This dataset was collected to document the changing plant community, and associated environmental factors, as warming climate conditions accelerate permafrost thaw in northern peatland environments. Due to the insulative properties of dry, surface peat layers, discontinuous permafrost is preferentially found in peatlands, termed peat plateaux, where the volumetric expansion of ice-rich permafrost has resulted in a raised, dry ground surface dominated by lichens and, often, stunted black spruce forests. As ground temperatures warm, and the ice-rich permafrost thaws, the ground surface sinks to, or below, the water table, and these peat plateau environments change dramatically from black spruce and lichen-dominated peat plateaux to treeless moss- and sedge-dominated collapse scar environments. Data are from a set of 17 sites distributed along a latitudinal gradient in the Mackenzie Valley of Northwestern Canada. At each site, a transect of five to nine contiguous 1x1m quadrats was sampled, spanning the transition from peat plateau to collapse scar environments and, thus, capturing the zone of active permafrost thaw within peat plateaux as they transition to collapse scars.

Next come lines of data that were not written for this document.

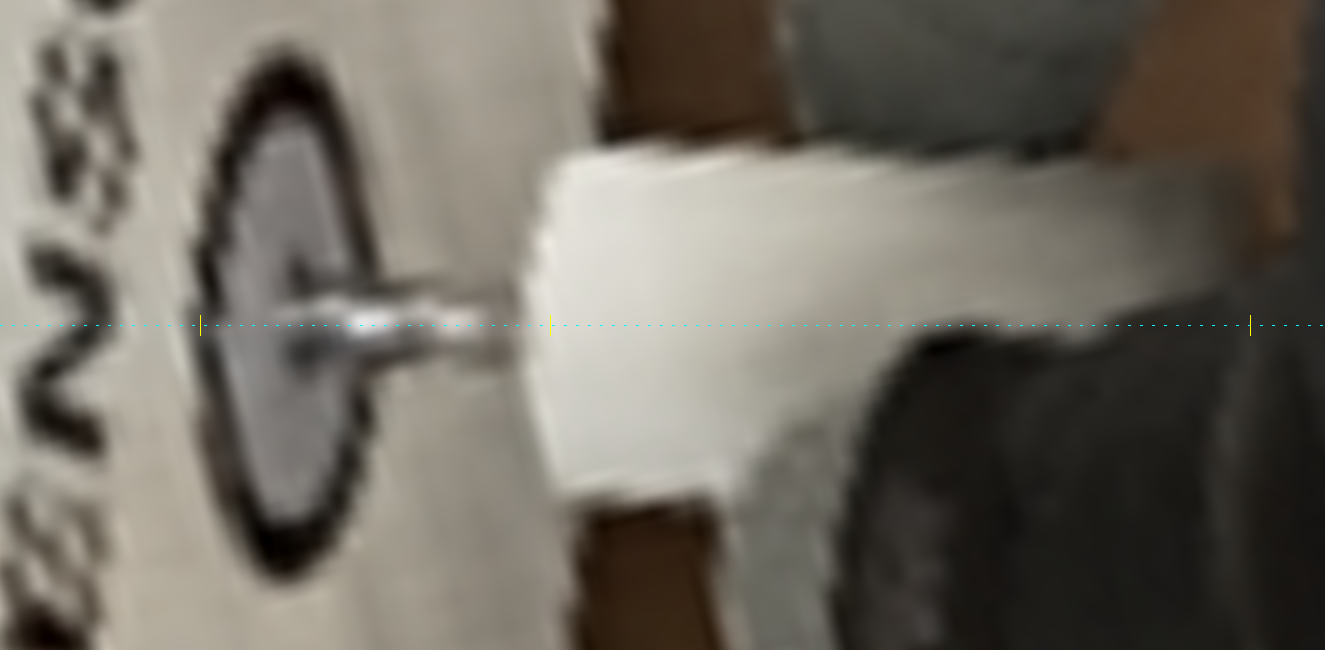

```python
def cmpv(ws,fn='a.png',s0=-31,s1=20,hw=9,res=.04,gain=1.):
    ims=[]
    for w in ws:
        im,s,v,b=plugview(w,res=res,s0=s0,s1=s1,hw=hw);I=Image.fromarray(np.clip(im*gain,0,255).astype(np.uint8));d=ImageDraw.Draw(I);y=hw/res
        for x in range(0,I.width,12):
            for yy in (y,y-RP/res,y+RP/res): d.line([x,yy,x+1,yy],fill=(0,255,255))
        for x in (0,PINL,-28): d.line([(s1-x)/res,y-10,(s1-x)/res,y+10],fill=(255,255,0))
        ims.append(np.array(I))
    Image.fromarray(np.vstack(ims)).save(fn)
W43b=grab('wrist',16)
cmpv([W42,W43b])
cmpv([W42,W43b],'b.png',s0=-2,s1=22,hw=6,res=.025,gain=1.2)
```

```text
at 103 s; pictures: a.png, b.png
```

Fourteen of these sites were sampled at two time periods: 2007 and 2008 (T1: time 1), and 2017 and 2018 (T2: time 2) enabling an assessment of 10-year changes (9 years for one site). This dataset includes quadrat-level measurements of plant community composition (percent cover by species), frost depth, water table depth, peat depth, soil moisture, and canopy cover. Site level measurements consist of maximum peat depth, along with pH and electrical conductivity of collapse scar water samples, as well as the annual rate of lateral permafrost thaw. We also include basic site location parameters, as well as several climatic parameters, interpolated for each site using BioSIM software.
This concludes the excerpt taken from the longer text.